The Perfect Match

The Perfect Match
Hari membosankan



Seharian ini Valerie seakan tak semangat. Ia terlalu memikirkan makan malam nanti, ia tak siap dan tak akan pernah siap mendengar perjodohan Ken dengan wanita lain. Beberapa hari ini mereka sudah dekat, namun atas sikap bodohnya yang seakan menolak ia merasa menyesal.


Valerie mencoba membuat dirinya nyaman diatas kursi santai, kaki dan tangannya ia buat serelax mungkin. Tatapannya tertuju pada ranjang berukuran kecil di tengah sana, ia sedikit bersyukur karena shooting iklannya tetap berjalan lancer tanpa kendala pikiran yang tengah membuncah hebat. “Minumlah vitamin ini.” Ella datang tanpa disadari Valerie sebelumnya, ia memberikan beberapa kapsul vitamin dengan segelas air.


“Terimakasih Ella.” Tanpa perdebatan apapun Valerie mengambilnya dan meminum vitamin tersebut, ingin rasanya ia bekerja dengan bebas tanpa perhatian berlebihan dari asistennya, namun Valerie masih sadar, ia bukan robot dan membutuhkan seseorang yang selalu memperingatinya. Kesehatan baginya adalah nomor satu, ia tidak ingin kejadian beberapa tahun lalu terulang. Ia terlalu bersemangat menerima segala job, membuatnya drop dan menginap beberapa hari di rumah sakit, membuat Justin semakin melarangnya dan Valerie harus membujuk agar Justin mengijinkannya kembali.


“Itu memang tugas ku Valerie, jadwal mu begitu padat, aku takut kau sakit. Apa kau sedang ada masalah?” Tanya Ella pelan.


“Apa begitu terlihat?” Tanya Valerie balik. Ella mengangguk. “Aku akan malam dengan keluarga ku dan keluarga sahabat orangtua ku. Mereka akan membahas masalah perjodohan untuk anak mereka, apa menurut mu perjodohan seperti ini masih berlaku?”


Ella tampak berpikir dan mengangguk pelan. “Untuk sebagian orang masih berlaku, karena banyak orangtua yang tidak ingin anaknya salah mendapatkan pasangan.”


“Jika kau dijodohkan apakah kau ingin?”


-


Tak terasa pukul lima sore sudah terlewat, perjalanan begitu padat dan bising dengan suara klakson yang tak sabaran. “Apakah ada jalan lain?” Tanya Ella pada supir disebelahnya, ia melihat raut wajah Valerie yang sudah tampak bosan dengan laju mobil yang benar-benar tersendat. Tampak supir itu mulai membelokan mobil pada jalan yang lebih lenggang, namun ia mengatakan jalur ini lebih jauh. Valerie tidak mempermasalahkan hal itu, baginya lebih lama mungkin lebih bagus, membuatnya tidak bisa datang keacara makan malam itu dan keluarganya akan percaya jika supir kakeknya ini yang mengatakan bahwa mereka terjebak dijalanan.

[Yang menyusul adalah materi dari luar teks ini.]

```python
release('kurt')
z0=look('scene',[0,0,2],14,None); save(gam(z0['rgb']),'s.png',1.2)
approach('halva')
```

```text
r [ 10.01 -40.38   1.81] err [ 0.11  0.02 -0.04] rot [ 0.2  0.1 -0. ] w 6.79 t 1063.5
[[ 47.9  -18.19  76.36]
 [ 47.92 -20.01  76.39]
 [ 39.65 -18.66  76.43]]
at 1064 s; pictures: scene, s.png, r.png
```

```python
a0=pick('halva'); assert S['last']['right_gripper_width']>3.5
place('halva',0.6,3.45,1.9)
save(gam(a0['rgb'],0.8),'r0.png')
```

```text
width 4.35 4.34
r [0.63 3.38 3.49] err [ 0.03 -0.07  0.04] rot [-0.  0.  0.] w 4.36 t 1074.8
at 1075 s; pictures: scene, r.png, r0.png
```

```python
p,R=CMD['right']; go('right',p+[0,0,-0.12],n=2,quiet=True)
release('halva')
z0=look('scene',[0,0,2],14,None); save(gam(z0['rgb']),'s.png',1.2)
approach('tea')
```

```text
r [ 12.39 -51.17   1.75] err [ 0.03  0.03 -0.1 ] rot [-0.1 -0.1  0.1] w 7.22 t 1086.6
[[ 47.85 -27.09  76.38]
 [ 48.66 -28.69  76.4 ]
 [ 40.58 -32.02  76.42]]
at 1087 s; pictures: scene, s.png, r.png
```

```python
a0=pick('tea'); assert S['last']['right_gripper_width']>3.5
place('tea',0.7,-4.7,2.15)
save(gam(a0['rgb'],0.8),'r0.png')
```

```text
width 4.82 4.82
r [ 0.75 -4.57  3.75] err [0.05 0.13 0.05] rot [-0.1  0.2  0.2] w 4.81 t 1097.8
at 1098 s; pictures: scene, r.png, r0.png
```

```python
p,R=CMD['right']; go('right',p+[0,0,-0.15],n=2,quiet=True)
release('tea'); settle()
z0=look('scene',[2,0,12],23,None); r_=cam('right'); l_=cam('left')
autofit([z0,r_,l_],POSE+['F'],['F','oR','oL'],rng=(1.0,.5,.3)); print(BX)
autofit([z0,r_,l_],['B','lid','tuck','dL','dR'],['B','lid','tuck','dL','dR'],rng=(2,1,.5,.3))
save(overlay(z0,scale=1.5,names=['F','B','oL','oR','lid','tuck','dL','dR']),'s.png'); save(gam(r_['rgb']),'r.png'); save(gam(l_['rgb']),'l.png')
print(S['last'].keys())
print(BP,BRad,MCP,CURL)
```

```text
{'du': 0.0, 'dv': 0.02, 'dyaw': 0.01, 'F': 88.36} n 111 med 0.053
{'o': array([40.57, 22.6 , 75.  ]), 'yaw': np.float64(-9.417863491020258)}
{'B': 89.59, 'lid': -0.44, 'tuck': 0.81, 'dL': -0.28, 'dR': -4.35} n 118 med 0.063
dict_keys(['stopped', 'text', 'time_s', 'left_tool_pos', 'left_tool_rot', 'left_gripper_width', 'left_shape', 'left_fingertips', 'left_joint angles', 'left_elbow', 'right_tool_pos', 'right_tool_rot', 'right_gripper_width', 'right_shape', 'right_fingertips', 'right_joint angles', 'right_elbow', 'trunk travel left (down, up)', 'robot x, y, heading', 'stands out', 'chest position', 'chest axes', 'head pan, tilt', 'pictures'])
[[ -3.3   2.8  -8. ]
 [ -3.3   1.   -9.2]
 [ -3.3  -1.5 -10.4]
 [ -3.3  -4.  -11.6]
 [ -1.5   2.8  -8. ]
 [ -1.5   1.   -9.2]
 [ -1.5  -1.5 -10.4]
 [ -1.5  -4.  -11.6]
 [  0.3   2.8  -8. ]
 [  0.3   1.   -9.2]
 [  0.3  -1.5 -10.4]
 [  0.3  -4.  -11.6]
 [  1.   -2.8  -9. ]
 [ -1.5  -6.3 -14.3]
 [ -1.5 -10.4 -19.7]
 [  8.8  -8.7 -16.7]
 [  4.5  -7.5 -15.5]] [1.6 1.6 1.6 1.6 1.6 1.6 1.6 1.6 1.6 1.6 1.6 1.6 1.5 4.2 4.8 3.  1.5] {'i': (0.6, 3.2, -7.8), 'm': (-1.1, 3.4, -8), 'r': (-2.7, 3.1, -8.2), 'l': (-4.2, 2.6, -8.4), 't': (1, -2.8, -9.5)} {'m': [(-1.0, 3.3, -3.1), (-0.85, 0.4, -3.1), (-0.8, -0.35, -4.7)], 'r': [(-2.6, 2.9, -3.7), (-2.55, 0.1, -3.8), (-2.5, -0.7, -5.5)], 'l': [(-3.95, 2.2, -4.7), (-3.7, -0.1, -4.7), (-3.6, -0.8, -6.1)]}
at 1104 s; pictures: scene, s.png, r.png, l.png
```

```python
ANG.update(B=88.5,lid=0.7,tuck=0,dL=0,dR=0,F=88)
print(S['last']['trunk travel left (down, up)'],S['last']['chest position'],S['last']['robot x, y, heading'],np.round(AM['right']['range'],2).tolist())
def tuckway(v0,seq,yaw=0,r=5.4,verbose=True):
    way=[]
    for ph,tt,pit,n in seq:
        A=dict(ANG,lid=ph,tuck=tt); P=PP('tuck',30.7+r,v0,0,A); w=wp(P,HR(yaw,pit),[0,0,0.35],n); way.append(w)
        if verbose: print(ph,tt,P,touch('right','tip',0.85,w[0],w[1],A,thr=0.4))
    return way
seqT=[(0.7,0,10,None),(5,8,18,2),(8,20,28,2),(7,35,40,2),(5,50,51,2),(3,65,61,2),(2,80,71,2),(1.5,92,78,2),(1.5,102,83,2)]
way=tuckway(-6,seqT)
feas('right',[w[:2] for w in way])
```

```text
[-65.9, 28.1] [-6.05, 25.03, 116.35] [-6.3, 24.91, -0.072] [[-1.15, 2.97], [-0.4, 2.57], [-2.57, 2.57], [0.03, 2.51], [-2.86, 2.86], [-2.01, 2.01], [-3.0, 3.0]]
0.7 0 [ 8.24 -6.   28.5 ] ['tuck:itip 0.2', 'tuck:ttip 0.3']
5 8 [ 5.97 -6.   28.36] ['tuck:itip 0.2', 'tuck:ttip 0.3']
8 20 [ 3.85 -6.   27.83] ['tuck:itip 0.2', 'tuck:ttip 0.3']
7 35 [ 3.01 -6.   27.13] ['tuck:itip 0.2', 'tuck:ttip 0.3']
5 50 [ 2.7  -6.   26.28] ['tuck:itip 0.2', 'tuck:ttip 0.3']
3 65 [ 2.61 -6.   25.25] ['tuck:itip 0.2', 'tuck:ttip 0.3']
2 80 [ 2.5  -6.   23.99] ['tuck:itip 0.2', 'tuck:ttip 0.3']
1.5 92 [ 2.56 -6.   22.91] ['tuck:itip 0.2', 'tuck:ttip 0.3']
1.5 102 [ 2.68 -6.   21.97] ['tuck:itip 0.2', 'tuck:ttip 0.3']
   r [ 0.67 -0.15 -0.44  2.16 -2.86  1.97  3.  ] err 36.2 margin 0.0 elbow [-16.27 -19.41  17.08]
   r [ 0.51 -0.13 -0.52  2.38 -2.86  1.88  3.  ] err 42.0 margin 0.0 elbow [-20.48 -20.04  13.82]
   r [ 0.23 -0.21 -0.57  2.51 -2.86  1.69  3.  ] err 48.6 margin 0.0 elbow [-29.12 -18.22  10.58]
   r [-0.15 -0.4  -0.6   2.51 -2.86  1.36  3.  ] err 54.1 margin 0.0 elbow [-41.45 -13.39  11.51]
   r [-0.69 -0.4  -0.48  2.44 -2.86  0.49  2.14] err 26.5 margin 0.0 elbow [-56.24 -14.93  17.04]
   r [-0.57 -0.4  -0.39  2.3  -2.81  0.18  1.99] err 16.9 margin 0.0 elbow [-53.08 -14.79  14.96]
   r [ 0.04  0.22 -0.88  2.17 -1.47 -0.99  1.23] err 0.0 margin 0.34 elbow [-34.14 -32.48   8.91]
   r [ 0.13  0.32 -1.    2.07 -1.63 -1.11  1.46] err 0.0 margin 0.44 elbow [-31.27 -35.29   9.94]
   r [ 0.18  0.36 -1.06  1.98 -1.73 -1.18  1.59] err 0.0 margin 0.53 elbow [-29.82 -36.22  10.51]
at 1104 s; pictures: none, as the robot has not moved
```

Harapan nya tidak berhasil, mereka sampai di rumah Alex pukul 6. Dengan malas ia berjalan masuk, bersiap dan berdandan seperti biasanya, sedikit berdebar dengan siapa ia akan bertemu saat ini. Suara ketukan pintu kamar menyadarkan Valerie yang tengah duduk didepan kursi rias. Membuatnya berdiri dan melihat kembali penampilannya.